Il parlait un jargon anglo-franco-allemand que nous n’essayerons pas de reproduire. Une grosse moustache tombait sur les forts maxillaires de sa figure grasse, ronde et blême. Ni son nez, ni ses yeux au regard dur et perspicace, ne semblaient d’abord juifs. Les cheveux grisonnants étaient coupés ras. Des papiers Massés sur lesquels il étendait son bras couvraient une grande table contre son lit. Les circonstances préparaient Sturel ; sa première impression ne fut ni le malaise, ni la curiosité, ni l’émotion tragique, mais une sorte de haut sentiment d’être né sur le sol de France d’une honnête lignée. Il ne regarda point ce malade, entouré de sa femme et de ses enfants, avec humanité, mais avec cette froide indifférence, facile à transformer en haine, qui sépare les représentants de deux espèces naturelles.

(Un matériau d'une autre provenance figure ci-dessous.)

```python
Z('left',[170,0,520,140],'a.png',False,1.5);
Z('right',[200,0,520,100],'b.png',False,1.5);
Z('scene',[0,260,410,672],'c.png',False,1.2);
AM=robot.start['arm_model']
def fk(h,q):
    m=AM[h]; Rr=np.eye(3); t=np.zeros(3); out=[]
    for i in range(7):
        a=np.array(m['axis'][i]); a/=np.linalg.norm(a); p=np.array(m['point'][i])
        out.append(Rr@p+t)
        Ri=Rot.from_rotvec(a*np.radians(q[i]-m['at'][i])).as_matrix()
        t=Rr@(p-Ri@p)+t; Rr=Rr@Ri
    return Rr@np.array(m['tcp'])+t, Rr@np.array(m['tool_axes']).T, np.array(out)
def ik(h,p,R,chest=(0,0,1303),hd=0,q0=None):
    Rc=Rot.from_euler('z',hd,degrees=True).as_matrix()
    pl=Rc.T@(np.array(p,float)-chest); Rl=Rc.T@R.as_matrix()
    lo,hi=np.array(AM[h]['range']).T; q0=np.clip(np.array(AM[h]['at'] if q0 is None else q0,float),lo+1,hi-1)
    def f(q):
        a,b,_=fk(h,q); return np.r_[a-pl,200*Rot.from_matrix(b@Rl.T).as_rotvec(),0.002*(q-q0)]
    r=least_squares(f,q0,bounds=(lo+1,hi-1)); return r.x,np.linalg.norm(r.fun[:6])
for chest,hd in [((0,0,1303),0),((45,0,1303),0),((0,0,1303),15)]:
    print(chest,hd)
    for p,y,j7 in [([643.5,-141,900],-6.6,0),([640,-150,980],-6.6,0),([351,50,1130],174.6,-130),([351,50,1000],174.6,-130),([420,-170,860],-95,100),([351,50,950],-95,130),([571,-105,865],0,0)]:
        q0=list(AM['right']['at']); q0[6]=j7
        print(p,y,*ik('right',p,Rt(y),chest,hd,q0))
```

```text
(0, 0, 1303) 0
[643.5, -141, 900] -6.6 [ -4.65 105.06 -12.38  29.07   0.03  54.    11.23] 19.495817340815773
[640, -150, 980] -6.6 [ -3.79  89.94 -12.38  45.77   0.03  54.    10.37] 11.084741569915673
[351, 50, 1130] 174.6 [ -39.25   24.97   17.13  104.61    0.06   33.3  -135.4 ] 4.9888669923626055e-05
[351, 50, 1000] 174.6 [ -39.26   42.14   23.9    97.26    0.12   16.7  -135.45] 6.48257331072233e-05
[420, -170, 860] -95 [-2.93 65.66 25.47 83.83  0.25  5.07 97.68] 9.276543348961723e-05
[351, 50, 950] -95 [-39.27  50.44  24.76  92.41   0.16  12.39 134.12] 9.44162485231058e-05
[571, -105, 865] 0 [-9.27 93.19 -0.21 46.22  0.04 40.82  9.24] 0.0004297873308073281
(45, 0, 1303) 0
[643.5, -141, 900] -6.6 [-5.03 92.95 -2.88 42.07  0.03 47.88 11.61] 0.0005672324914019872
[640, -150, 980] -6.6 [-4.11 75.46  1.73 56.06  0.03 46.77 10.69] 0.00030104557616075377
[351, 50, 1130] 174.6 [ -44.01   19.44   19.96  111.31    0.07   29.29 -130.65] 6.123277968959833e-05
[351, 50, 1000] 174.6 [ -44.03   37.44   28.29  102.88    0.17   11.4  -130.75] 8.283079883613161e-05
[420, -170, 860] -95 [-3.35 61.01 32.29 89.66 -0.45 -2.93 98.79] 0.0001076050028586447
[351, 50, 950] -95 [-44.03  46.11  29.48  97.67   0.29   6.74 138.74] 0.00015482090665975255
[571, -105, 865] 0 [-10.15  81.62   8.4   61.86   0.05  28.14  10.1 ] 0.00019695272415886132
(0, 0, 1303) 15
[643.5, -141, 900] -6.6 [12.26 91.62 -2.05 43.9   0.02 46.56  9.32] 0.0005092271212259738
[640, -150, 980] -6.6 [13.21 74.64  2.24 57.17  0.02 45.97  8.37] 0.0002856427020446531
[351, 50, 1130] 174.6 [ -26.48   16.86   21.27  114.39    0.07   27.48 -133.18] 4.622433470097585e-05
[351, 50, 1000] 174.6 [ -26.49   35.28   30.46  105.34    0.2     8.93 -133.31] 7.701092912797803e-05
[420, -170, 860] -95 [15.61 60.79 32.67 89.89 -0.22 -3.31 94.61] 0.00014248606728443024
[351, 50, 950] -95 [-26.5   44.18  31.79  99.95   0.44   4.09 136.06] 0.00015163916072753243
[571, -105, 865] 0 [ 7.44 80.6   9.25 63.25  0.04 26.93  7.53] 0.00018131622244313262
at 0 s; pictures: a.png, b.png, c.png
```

D’ailleurs il reconnut immédiatement un vrai malade. Cornelius avait le diabète avec une affection cardiaque. Seulement, son père, âgé de 86 ans, souffrait de la même maladie.

Avec une légère fébrilité, mais en homme pratique, Herz fît installer Sturel commodément auprès de la table, où du papier, de l’encre, des crayons attendaient. Il débuta par préciser sa nationalité.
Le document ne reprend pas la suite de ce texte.